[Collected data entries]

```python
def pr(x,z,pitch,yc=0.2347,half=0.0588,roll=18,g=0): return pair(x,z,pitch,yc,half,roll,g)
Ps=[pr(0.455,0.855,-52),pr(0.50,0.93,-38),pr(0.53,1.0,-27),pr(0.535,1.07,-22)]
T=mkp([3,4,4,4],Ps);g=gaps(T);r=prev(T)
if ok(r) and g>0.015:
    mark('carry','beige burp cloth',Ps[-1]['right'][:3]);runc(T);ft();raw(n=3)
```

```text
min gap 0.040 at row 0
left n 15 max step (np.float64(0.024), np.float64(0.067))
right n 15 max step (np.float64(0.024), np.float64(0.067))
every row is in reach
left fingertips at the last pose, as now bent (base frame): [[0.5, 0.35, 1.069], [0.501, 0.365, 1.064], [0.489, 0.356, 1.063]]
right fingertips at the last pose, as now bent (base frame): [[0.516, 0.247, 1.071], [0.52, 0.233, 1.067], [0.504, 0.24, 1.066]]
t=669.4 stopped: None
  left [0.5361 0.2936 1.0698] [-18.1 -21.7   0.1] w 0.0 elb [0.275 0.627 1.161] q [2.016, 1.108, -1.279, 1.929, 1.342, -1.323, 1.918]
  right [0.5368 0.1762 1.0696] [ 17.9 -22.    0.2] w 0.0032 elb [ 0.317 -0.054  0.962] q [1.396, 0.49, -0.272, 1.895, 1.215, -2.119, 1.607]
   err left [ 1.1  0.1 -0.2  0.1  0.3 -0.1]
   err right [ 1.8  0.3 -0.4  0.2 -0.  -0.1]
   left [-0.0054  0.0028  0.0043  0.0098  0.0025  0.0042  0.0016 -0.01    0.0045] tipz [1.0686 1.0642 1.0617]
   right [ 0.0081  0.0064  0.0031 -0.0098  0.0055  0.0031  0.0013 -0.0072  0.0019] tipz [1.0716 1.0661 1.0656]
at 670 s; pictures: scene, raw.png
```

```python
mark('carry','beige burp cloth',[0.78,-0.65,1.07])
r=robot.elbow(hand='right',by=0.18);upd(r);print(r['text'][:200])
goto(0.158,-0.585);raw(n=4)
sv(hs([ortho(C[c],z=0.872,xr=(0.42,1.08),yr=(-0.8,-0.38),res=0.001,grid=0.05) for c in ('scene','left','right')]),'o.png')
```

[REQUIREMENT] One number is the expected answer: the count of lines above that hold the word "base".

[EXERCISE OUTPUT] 2